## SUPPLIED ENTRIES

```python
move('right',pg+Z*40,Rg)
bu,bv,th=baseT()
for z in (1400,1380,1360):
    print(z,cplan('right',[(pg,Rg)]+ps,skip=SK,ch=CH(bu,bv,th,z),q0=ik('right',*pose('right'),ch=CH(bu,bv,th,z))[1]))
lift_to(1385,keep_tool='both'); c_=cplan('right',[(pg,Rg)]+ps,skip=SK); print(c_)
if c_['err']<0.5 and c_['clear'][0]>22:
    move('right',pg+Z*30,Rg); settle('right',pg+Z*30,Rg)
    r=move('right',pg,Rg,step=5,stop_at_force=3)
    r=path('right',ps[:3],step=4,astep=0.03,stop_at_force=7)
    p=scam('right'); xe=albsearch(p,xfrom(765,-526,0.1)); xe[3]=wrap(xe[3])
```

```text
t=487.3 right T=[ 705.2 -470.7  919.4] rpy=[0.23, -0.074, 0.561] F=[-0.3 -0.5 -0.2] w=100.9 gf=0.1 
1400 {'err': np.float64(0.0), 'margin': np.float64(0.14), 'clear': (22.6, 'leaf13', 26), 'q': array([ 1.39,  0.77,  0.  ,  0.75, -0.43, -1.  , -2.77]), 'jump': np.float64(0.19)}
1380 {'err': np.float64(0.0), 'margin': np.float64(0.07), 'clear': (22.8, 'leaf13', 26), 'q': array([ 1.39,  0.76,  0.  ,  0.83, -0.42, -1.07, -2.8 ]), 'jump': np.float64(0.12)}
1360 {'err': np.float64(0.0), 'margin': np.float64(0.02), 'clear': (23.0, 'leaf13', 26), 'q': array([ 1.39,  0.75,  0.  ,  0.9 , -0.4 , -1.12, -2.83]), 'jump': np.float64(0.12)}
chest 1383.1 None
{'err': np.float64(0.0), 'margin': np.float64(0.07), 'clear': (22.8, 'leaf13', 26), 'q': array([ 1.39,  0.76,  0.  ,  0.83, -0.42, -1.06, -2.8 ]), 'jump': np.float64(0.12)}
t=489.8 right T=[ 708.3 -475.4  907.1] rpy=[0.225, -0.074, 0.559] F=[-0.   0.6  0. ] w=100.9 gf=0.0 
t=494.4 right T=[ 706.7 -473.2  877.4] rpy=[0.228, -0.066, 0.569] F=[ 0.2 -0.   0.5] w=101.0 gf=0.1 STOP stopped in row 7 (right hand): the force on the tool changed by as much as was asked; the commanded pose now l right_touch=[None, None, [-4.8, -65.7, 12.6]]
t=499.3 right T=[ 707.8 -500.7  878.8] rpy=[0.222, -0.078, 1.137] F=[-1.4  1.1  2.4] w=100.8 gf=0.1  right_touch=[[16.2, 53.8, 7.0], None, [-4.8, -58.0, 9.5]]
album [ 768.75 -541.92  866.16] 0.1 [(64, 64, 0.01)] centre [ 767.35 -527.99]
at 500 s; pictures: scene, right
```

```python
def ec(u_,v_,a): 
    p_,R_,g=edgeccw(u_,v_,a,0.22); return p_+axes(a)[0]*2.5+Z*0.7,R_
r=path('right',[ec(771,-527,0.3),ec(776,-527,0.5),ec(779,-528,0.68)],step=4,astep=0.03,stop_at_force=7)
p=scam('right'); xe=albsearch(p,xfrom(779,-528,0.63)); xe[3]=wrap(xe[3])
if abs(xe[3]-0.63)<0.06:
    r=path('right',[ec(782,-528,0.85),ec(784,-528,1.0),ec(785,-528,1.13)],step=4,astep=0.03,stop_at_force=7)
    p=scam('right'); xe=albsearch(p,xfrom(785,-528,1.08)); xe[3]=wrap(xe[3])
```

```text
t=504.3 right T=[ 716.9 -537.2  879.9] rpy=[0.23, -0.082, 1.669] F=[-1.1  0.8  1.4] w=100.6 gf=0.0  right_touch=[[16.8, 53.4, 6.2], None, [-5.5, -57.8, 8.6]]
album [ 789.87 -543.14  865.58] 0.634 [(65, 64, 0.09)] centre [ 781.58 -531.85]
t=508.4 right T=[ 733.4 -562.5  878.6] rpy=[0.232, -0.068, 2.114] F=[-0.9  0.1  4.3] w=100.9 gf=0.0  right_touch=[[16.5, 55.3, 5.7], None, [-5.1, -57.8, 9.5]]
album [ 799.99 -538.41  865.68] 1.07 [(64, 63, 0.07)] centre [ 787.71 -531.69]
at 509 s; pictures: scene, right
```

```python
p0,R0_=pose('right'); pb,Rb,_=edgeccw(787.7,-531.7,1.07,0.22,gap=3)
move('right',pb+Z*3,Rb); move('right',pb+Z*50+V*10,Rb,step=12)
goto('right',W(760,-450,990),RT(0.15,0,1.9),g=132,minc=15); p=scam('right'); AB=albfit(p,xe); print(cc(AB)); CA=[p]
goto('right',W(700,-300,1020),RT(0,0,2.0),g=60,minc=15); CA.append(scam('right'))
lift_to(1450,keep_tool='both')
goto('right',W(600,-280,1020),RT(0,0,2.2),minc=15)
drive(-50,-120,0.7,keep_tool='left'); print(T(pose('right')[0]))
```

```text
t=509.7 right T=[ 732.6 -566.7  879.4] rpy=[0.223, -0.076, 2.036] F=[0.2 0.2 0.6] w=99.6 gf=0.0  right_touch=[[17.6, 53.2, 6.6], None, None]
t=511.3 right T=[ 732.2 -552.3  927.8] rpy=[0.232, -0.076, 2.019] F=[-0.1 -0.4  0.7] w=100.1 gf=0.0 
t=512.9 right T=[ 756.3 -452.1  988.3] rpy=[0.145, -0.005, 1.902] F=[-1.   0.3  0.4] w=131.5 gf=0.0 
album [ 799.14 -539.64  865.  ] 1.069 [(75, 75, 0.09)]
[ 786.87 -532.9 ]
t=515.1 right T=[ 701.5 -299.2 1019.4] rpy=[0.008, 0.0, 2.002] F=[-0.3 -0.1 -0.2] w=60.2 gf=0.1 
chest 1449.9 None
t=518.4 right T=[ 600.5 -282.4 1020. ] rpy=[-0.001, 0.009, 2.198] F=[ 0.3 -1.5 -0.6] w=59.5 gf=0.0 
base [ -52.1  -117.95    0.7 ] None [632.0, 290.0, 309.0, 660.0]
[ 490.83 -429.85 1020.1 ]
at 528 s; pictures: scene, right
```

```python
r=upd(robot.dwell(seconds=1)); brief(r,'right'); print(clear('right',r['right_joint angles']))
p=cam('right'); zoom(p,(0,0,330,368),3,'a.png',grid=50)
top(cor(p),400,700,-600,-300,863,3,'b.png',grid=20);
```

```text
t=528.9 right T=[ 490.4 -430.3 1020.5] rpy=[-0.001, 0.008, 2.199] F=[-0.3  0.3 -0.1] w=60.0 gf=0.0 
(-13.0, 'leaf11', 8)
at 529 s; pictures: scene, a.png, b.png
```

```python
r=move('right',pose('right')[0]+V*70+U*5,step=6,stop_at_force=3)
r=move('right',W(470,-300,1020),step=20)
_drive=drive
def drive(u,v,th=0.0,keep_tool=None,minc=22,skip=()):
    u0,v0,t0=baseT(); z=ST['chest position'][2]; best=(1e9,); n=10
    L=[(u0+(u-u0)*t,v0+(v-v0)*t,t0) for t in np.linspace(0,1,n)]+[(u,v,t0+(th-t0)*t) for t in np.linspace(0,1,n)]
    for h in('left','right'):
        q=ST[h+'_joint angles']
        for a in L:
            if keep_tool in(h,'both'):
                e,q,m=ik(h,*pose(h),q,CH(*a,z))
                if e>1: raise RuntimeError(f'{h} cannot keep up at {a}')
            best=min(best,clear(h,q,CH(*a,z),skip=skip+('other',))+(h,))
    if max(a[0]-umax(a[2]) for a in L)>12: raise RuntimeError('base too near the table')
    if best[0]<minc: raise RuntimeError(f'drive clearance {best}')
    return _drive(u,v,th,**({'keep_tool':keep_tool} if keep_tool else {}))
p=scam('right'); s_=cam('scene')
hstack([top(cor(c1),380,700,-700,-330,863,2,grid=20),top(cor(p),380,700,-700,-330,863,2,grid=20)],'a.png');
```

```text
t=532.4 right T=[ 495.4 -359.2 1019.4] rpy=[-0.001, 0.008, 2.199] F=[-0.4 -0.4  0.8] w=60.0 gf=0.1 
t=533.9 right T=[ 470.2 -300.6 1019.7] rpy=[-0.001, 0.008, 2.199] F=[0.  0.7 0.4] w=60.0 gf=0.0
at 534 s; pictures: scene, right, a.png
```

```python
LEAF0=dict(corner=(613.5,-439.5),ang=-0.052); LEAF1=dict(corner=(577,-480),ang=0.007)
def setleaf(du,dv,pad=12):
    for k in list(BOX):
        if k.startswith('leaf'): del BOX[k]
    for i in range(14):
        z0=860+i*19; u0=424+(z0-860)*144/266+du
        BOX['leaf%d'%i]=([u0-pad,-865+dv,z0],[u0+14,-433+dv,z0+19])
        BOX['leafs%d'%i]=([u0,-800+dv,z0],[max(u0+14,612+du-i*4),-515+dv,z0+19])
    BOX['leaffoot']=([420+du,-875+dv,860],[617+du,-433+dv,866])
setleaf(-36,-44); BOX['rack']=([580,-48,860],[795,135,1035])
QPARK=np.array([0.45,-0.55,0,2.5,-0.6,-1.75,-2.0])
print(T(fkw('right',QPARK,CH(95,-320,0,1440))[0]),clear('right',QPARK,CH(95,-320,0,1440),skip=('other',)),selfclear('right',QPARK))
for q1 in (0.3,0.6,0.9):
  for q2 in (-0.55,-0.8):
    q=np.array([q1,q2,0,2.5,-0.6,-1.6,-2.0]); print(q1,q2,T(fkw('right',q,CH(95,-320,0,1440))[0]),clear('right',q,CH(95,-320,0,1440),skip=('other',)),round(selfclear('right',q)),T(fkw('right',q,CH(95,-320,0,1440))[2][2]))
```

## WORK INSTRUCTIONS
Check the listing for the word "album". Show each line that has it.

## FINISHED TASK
album [ 768.75 -541.92  866.16] 0.1 [(64, 64, 0.01)] centre [ 767.35 -527.99]
album [ 789.87 -543.14  865.58] 0.634 [(65, 64, 0.09)] centre [ 781.58 -531.85]
album [ 799.99 -538.41  865.68] 1.07 [(64, 63, 0.07)] centre [ 787.71 -531.69]
album [ 799.14 -539.64  865.  ] 1.069 [(75, 75, 0.09)]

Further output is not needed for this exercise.